Il progetto chiavi in mano realizzato da Atlas Copco è basato su un’architettura modulare, per avere un impianto flessibile, affidabile ed energeticamente efficiente, che riduce al minimo i funzionamenti a vuoto. La richiesta di aria compressa ad alta pressione, a seconda dei formati prodotti delle diverse linee, varia da un minimo di 500 m3/h a un massimo di 3000 m3/h. Per questo è stato proposto un serbatoio di bassa pressione che disaccoppia le due sezioni di compressione rendendo le singole macchine perfettamente indipendenti fra loro, dando una maggiore flessibilità di esercizio e la possibilità di alimentare anche una linea in bassa pressione. Nello specifico sono stati installati due compressori bistadio a vite oil free ZR200-10-50, raffreddati ad acqua con essiccatore ad assorbimento integrato per una compressione fino a 10 bar, e due booster 2DX2-110 Oil Free a pistoni orizzontali e contrapposti. I compressori ZR e i booster DN sono delle unità Plug&Play di semplice installazione e che non necessitano di particolari opere civili.
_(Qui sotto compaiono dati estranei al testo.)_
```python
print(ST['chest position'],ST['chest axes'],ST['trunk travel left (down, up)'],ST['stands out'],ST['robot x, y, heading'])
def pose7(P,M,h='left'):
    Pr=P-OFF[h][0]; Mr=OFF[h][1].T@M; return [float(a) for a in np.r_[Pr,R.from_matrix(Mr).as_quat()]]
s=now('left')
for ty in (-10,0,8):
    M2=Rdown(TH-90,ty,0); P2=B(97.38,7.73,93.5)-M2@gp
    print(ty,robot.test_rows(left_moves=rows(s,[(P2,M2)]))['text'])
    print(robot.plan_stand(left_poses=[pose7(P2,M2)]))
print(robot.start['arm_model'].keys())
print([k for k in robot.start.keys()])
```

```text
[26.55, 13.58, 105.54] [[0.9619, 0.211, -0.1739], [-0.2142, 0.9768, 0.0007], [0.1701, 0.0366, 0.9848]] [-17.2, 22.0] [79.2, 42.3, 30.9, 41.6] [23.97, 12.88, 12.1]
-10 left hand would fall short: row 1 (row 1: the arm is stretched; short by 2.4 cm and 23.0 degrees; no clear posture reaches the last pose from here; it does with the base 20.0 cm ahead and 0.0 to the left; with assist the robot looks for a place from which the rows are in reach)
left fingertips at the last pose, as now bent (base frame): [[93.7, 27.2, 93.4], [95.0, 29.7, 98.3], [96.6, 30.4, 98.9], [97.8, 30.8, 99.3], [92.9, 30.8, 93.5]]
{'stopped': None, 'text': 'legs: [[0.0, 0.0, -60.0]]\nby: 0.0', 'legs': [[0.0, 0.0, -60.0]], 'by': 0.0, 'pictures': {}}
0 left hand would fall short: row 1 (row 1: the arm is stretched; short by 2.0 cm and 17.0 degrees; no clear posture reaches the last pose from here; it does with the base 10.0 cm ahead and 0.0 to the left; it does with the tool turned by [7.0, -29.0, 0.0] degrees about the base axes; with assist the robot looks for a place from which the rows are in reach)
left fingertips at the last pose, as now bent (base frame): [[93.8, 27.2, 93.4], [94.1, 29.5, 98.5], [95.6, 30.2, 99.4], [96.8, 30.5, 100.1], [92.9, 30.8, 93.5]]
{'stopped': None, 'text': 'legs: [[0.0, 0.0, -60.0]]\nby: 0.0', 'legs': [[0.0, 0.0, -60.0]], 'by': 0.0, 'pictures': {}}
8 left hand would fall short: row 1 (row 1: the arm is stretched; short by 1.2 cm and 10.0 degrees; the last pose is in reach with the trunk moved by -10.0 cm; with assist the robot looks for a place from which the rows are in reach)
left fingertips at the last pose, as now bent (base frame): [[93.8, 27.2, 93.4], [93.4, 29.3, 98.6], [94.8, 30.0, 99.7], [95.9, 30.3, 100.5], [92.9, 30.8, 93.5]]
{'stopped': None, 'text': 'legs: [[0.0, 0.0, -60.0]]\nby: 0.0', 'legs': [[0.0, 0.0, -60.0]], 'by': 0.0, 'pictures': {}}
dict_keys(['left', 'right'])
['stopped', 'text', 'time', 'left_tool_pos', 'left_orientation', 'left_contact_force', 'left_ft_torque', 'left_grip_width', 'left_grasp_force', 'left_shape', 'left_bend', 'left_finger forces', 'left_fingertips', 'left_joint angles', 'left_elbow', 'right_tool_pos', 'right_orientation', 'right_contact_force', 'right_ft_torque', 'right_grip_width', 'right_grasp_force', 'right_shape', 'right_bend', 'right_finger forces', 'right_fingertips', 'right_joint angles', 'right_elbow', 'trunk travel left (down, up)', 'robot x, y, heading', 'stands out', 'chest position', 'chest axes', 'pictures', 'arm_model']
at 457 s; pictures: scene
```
L’impianto elabora una portata totale di 3.000 m3/h ad una pressione di 32 bar per alimentare due linee di soffiatrici, ed una portata in bassa pressione di 400 m3/h, di servizio. La nuova fornitura si aggiunge alle macchine Atlas Copco già operative da tempo nello stabilimento: un compressore ad inverter ZR160 con relativo booster ed un compressore ZT37. Grazie all’innovativo sistema di supervisione installato, comprendente un PLC e sistemi di misura, è possibile monitorare le portate e le pressioni, i consumi energetici, lo stato di funzionamento di ogni macchina e il consumo dell’intera centrale. Da remoto il cliente ha la possibilità di visualizzare l’andamento dell’impianto in tempo reale, scaricare report su diversi orizzonti temporali e verificare se sono presenti degli allarmi.
“Le Fonti S. Giorgio hanno una lunga storia di purezza da mantenere anche grazie al risparmio energetico. L’energia è infatti un bene prezioso, e gestire al meglio i consumi è un vantaggio sia per chi la utilizza, che può risparmiare sui costi, sia per l’intero sistema ambientale. Quando le aziende si trovano in un territorio così particolare, è doveroso rispettare le risorse e proteggere l’ambiente”, afferma la Dottoressa Gabriella Meloni, Amministratrice di Sarda Acque Minerali.
“Atlas Copco è stata la prima azienda produttrice a ricevere la certificazione “Class Zero” relativa alla normativa ISO 8573-1 che definisce gli standard di purezza dell’aria compressa relativamente alla presenza di particelle di acqua e olio”, afferma Elena Marazzi Product Marketing Manager Atlas Copco, ”a questo si aggiunge che i progettisti Atlas Copco studiano centrali di aria compressa in grado di ottimizzare i consumi energetici”.